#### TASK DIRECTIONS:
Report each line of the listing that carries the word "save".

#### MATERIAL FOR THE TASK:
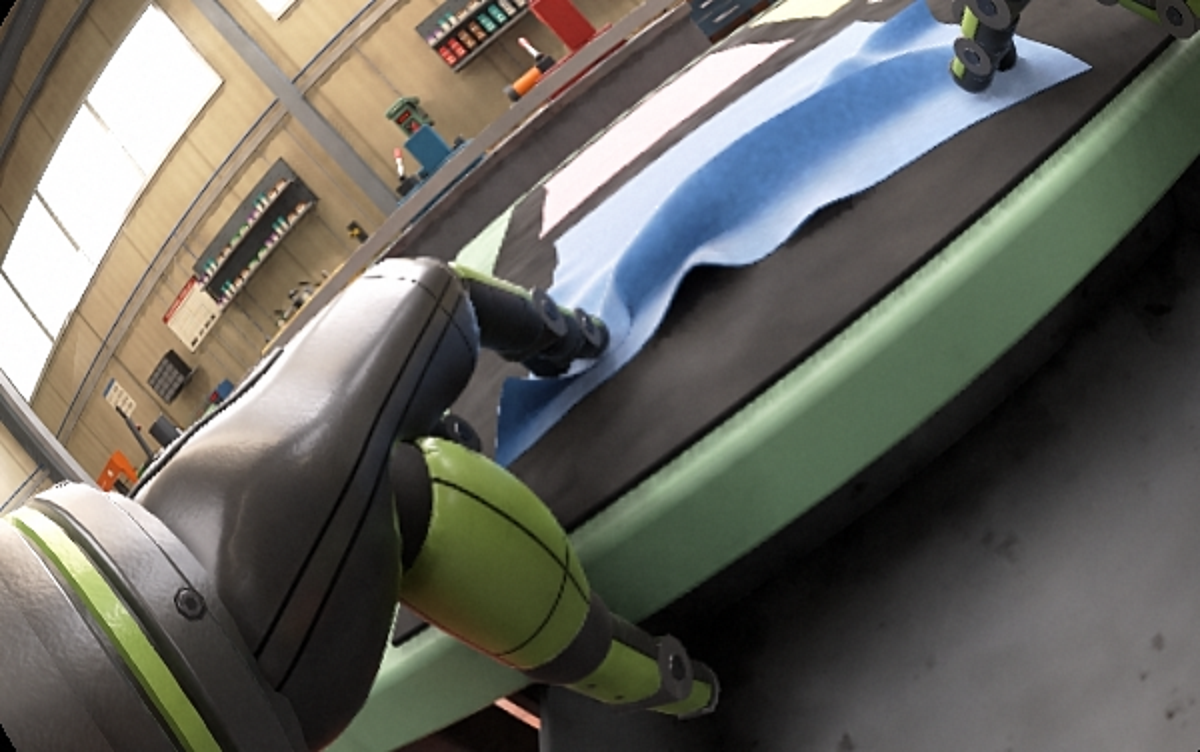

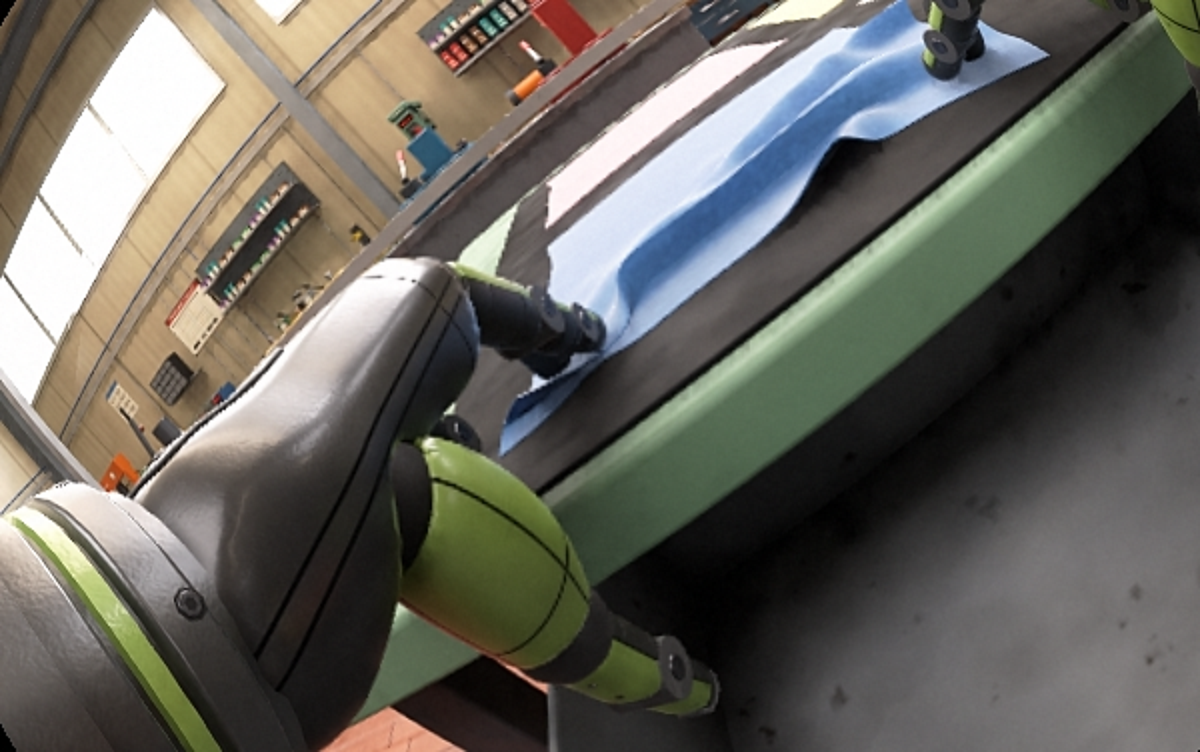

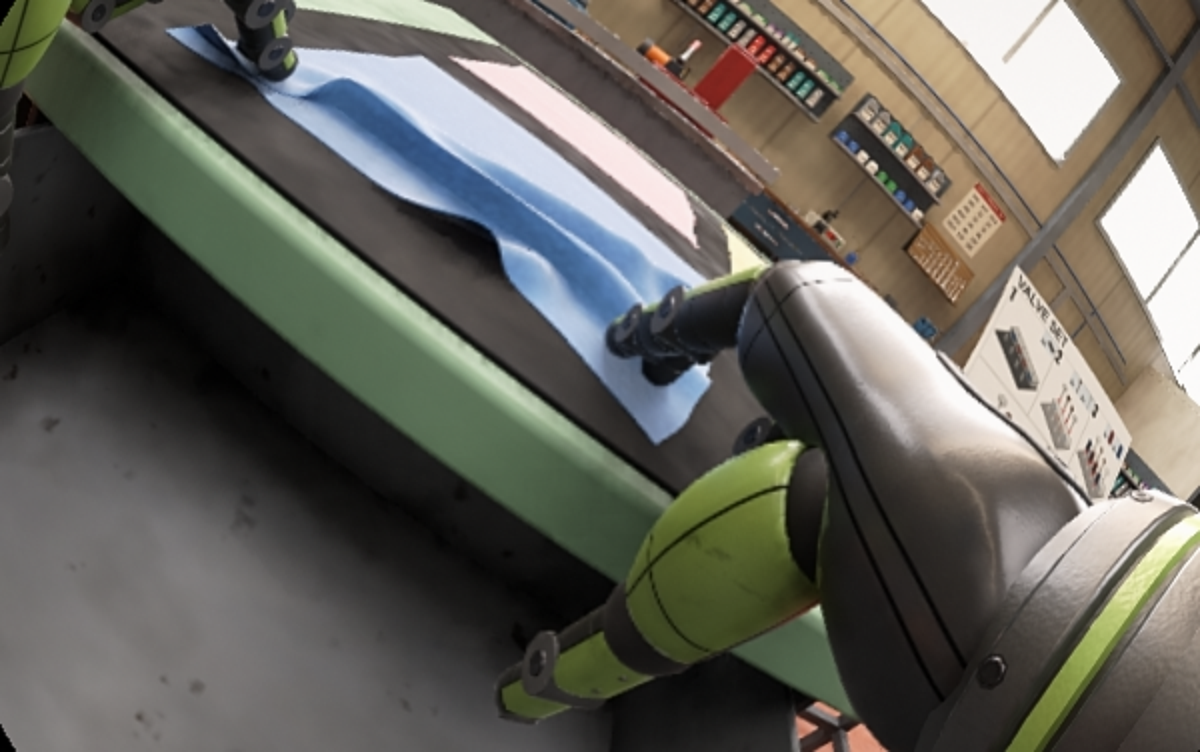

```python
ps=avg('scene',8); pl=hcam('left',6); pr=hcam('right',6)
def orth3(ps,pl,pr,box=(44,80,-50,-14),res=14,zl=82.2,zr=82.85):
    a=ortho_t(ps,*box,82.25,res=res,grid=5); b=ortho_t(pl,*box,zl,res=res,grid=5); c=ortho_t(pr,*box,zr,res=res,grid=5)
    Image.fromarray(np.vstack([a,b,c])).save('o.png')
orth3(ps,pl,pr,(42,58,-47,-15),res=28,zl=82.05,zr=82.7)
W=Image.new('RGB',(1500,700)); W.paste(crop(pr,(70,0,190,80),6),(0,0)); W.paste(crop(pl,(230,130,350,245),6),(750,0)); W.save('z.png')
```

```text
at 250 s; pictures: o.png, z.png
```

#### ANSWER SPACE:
    Image.fromarray(np.vstack([a,b,c])).save('o.png')
W=Image.new('RGB',(1500,700)); W.paste(crop(pr,(70,0,190,80),6),(0,0)); W.paste(crop(pl,(230,130,350,245),6),(750,0)); W.save('z.png')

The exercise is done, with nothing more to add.